The difficulty is that creativity is hard to quantify, and therefore hard to measure, and therefore hard to prioritize—particularly in large enterprises. Horace speculates that “the creation and preservation of customers” is Apple’s primary focus (above revenues), which changes the way they prioritize:

Seen this way each centralized resource allocation question can be assumed to be prefaced with “In order to create/preserve customers should we…?”

This leads to answers quite different from questions that start with “In order to sell/profit more should we…?”

Much to digest here, particularly around the role of managers to identify the right balance for prioritization, and the right metrics to measure if your primary goal is, in fact, “the creation and preservation of customers”.

The real purpose of a Minimum Viable Product

In Jim Brikman’s post A Minimum Viable Product Is Not a Product, It’s a Process he explains the real purpose of following an MVP approach:

An MVP is a process that you repeat over and over again: Identify your riskiest assumption, find the smallest possible experiment to test that assumption, and use the results of the experiment to course correct.

When you build a product, you make many assumptions.
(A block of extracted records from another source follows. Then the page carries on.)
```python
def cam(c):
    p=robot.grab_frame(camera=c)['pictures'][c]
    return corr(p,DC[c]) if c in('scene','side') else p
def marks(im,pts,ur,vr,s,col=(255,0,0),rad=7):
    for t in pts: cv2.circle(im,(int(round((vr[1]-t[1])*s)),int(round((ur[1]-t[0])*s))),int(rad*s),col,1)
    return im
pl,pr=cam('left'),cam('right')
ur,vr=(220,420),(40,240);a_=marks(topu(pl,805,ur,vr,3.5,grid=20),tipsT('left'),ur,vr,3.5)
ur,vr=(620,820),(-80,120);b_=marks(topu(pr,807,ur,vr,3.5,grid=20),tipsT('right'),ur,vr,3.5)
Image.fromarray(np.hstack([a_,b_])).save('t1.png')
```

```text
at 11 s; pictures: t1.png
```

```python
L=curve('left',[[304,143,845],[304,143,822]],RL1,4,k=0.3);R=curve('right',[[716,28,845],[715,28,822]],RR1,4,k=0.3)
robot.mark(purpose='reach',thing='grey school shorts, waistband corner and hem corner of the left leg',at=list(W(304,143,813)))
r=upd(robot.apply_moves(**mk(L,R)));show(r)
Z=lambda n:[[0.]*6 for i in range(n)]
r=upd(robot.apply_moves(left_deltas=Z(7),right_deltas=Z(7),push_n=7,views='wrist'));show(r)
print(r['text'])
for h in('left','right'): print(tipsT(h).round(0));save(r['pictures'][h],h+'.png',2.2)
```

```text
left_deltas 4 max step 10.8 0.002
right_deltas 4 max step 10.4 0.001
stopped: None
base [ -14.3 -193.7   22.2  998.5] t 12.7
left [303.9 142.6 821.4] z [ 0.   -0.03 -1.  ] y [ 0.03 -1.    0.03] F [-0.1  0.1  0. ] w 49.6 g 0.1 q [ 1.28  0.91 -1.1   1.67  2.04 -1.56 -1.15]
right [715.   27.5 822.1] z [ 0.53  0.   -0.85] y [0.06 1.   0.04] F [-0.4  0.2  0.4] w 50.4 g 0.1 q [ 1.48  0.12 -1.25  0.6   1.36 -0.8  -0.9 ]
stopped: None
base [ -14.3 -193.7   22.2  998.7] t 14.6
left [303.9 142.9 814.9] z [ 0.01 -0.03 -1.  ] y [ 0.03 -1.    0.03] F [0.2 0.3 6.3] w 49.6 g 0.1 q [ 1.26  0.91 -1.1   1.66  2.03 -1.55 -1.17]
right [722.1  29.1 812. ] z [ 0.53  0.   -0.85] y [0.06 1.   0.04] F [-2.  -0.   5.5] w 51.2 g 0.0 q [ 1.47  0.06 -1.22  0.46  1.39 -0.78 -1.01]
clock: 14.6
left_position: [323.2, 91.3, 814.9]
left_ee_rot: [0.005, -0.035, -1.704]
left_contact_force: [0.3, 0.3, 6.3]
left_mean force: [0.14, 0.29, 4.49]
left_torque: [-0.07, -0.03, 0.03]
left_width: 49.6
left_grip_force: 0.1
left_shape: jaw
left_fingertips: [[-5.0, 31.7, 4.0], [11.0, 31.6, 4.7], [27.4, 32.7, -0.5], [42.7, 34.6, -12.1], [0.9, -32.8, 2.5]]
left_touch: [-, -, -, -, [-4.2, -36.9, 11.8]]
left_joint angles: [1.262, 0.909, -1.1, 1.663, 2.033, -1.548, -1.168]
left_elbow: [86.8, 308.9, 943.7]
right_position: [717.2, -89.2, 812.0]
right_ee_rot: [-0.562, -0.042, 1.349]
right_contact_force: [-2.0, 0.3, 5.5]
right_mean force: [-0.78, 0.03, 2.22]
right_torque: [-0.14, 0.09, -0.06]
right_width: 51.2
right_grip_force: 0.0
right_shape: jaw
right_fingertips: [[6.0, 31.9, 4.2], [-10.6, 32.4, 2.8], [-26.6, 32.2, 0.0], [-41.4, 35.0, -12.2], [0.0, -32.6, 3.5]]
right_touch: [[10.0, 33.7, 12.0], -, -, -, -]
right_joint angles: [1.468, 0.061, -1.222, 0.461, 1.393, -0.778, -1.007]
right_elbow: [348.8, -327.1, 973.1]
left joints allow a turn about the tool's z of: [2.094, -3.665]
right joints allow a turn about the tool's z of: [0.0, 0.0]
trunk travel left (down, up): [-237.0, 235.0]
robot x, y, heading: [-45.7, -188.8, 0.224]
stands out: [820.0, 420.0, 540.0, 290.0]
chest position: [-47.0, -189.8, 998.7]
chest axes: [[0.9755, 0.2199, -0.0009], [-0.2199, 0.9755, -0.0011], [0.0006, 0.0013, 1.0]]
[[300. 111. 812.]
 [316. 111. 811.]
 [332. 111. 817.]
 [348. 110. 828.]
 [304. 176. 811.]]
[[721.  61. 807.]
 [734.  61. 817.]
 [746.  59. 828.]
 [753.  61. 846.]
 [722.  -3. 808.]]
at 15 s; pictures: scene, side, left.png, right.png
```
You assume you know what users are looking for, how the design should work, what marketing strategy to use, what architecture will work most efficiently, which monetization strategy will make it sustainable, and which laws and regulations you have to comply with. No matter how good you are, some of your assumptions will be wrong. The problem is, you don’t know which ones.

And the crux:

The only way to find that out—the only way to test your assumptions—is to put your product in front of real users as quickly as possible. And when you do, you will often find that you have to go back to the drawing board. In fact, you’ll have to go back to the drawing board not just once, but over and over again.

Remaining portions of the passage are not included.